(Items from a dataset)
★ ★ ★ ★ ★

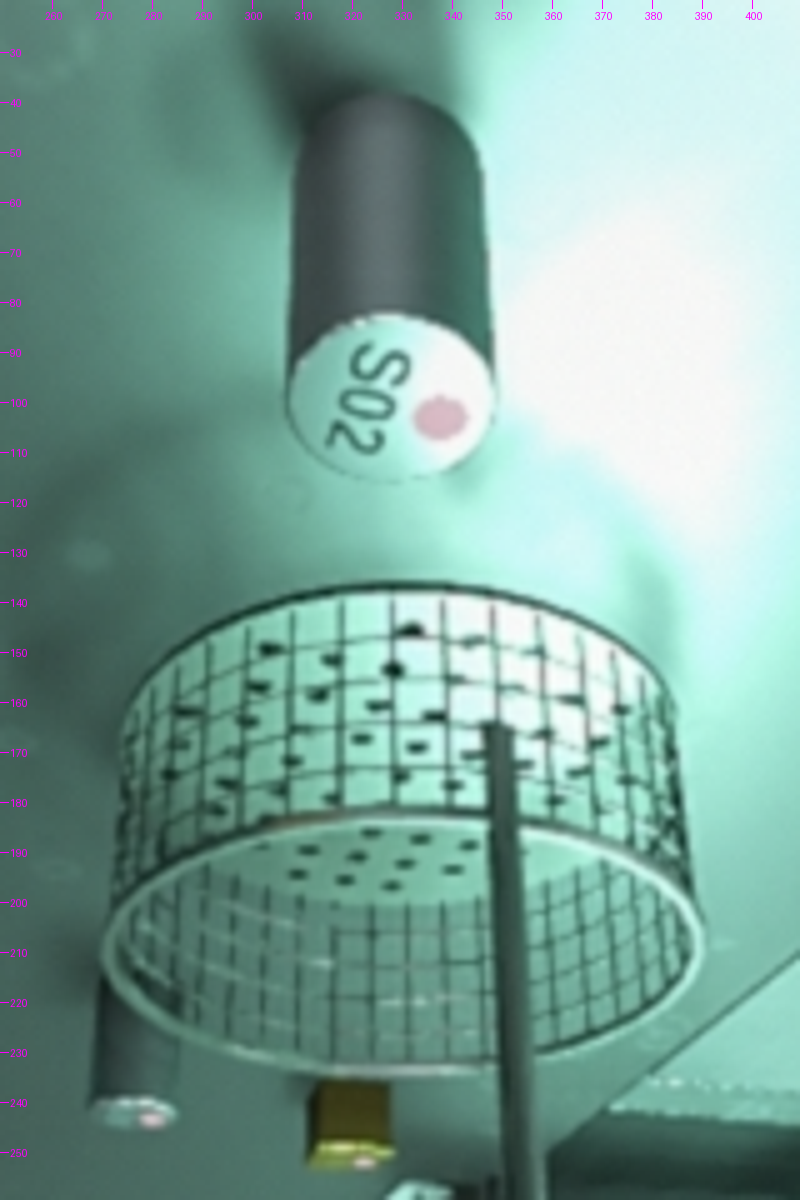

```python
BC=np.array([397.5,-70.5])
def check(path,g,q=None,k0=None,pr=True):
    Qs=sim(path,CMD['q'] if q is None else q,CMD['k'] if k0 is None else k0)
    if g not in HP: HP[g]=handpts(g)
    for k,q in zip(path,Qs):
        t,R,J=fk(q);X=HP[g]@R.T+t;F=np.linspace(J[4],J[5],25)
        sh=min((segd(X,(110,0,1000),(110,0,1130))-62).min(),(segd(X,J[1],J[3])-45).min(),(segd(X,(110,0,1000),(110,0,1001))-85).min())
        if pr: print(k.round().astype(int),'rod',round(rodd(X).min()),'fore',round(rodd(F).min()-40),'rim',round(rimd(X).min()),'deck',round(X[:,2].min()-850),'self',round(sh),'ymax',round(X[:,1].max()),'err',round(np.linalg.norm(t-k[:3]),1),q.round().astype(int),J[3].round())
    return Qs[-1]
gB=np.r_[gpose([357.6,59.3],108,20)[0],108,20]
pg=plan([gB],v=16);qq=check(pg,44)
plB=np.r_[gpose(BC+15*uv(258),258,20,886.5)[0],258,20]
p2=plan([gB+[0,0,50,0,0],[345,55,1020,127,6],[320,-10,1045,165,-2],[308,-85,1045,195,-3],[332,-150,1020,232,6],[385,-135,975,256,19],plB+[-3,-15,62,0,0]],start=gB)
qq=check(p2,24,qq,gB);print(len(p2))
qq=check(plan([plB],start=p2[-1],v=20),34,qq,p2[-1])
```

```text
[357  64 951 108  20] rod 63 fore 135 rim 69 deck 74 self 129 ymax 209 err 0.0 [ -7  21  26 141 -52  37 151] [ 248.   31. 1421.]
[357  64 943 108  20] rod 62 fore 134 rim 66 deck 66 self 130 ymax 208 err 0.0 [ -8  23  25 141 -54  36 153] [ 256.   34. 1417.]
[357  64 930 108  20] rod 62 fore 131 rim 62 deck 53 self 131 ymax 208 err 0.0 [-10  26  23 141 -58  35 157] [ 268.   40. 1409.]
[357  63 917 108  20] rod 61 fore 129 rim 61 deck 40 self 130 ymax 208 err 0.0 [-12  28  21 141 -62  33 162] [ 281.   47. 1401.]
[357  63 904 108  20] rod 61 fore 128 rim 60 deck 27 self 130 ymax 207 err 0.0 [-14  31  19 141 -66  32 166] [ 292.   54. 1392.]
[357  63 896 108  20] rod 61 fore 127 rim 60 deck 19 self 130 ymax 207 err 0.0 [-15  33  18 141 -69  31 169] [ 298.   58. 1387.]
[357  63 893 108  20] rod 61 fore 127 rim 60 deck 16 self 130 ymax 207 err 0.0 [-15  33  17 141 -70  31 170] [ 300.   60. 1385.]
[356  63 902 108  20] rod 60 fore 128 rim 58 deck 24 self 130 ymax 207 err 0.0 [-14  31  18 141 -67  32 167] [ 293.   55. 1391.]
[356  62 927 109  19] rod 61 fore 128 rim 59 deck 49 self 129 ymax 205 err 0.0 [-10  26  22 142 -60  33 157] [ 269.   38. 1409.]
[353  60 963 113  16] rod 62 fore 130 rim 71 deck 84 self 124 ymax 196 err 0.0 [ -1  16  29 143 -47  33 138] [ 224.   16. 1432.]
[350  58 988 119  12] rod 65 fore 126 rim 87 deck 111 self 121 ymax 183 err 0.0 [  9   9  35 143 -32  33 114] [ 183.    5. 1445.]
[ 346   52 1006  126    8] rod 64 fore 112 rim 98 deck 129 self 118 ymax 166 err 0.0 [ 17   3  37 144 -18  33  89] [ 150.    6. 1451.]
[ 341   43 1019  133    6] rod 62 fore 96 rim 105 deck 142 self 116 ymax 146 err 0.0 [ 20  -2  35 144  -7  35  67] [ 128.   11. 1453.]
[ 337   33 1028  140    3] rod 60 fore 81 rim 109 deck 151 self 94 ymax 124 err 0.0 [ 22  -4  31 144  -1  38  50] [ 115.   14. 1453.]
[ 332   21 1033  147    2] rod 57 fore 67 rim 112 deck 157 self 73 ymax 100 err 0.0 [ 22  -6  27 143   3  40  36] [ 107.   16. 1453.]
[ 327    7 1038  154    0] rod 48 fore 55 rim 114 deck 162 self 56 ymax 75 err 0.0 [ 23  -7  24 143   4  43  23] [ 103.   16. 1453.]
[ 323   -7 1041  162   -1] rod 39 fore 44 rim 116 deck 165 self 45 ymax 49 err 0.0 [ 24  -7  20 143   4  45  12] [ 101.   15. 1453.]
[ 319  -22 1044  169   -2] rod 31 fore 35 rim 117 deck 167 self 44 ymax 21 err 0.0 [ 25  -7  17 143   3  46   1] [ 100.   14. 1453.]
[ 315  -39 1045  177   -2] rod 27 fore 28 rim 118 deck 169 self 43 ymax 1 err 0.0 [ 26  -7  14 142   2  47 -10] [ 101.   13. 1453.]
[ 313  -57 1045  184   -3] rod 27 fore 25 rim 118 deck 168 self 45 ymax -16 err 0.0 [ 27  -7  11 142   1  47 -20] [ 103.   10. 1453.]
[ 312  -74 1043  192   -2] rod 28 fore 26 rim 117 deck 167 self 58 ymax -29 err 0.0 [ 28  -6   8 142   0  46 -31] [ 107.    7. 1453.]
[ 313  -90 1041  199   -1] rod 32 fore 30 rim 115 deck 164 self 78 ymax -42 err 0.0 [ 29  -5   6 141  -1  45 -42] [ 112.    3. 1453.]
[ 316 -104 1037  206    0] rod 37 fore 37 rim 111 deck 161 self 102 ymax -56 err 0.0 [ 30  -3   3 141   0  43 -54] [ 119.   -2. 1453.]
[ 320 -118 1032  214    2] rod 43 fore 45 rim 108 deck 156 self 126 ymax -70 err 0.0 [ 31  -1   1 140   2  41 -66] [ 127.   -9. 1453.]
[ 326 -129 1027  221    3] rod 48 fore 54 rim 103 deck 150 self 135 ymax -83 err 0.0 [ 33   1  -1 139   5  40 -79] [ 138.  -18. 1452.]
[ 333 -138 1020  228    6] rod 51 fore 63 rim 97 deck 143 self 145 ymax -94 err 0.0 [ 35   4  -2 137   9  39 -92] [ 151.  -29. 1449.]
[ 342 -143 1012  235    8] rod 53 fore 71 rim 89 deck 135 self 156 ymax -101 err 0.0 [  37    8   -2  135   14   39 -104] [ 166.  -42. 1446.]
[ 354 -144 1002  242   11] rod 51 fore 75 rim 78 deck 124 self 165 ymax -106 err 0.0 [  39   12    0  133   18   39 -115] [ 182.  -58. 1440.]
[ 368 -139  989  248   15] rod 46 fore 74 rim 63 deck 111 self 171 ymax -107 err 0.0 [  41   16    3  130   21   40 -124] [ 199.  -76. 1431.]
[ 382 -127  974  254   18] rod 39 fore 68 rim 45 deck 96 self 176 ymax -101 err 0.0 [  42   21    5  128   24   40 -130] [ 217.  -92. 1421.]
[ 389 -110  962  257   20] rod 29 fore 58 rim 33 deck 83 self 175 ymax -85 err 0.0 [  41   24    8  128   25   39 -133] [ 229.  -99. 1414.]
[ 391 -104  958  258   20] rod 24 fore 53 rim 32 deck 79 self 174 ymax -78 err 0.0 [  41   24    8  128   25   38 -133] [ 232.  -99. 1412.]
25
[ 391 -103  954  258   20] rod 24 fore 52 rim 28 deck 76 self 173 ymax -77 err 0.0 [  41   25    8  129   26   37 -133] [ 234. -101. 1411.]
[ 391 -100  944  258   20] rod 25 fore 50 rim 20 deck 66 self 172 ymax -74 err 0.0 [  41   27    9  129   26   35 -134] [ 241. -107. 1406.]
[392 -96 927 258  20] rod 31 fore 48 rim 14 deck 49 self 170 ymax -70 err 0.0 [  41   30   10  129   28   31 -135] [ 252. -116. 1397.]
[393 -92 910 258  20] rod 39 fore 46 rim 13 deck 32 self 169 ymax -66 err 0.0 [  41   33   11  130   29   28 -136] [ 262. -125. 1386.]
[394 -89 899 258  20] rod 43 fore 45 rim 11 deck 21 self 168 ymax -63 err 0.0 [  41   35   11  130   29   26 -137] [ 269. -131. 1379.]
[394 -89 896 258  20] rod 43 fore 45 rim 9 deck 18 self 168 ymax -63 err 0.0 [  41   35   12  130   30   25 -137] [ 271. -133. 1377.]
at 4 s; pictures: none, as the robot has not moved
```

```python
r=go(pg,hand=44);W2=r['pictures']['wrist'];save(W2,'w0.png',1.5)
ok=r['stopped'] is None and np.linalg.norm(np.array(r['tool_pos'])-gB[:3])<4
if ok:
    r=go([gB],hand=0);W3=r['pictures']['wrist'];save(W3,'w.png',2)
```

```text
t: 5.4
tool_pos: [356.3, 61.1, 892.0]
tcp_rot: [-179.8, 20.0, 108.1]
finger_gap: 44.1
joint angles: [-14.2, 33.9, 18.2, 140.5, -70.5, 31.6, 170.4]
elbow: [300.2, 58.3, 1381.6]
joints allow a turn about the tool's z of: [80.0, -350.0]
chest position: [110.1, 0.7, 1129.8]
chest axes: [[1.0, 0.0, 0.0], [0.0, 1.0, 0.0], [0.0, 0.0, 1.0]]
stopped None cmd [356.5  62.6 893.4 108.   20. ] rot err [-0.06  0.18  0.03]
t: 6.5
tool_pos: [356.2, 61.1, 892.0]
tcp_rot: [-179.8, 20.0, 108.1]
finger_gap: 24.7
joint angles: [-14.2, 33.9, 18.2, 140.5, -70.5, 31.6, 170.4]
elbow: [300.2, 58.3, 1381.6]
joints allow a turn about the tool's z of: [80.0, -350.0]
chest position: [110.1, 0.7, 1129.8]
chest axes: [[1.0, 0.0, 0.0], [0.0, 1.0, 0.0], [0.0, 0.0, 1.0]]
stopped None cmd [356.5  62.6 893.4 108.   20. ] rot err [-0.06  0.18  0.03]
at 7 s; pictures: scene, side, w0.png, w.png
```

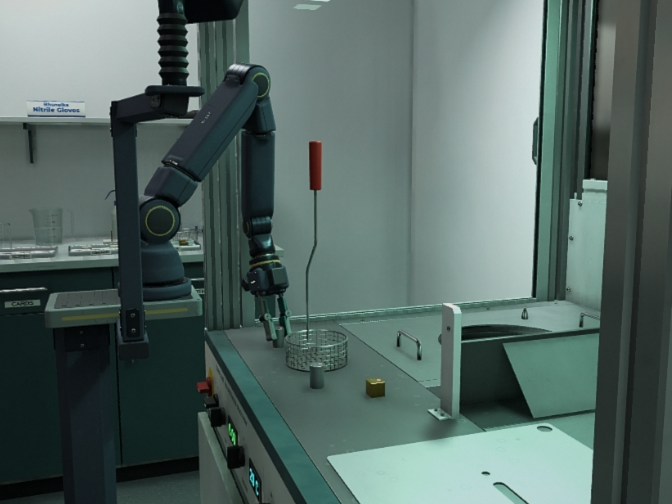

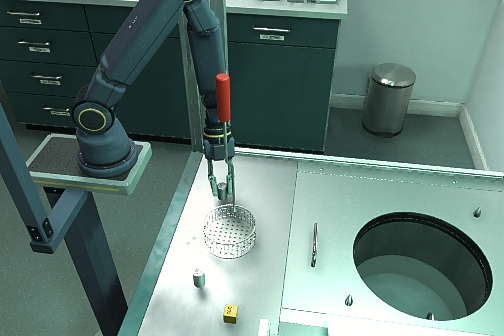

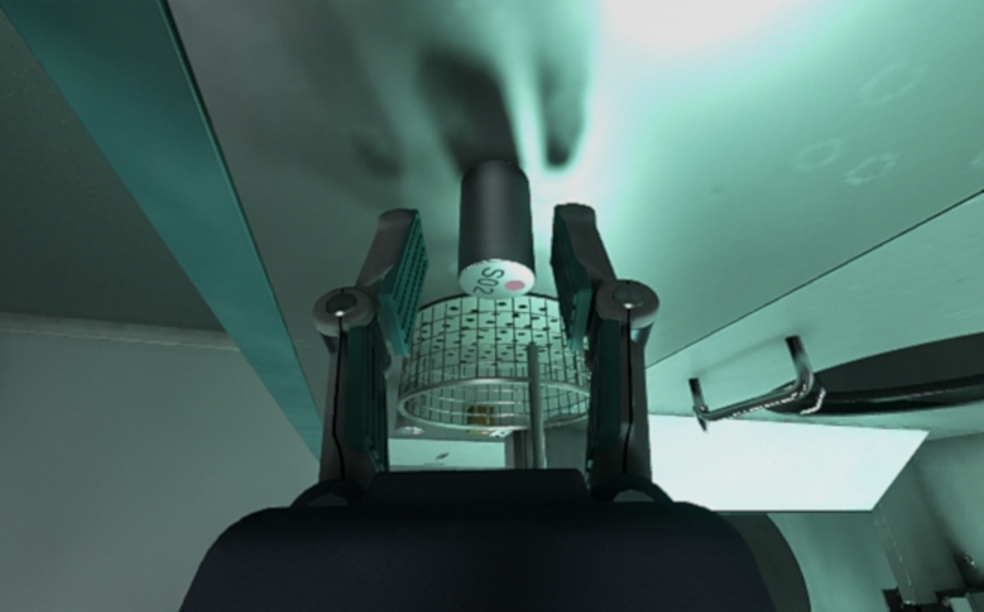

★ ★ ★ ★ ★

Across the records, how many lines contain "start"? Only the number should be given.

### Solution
2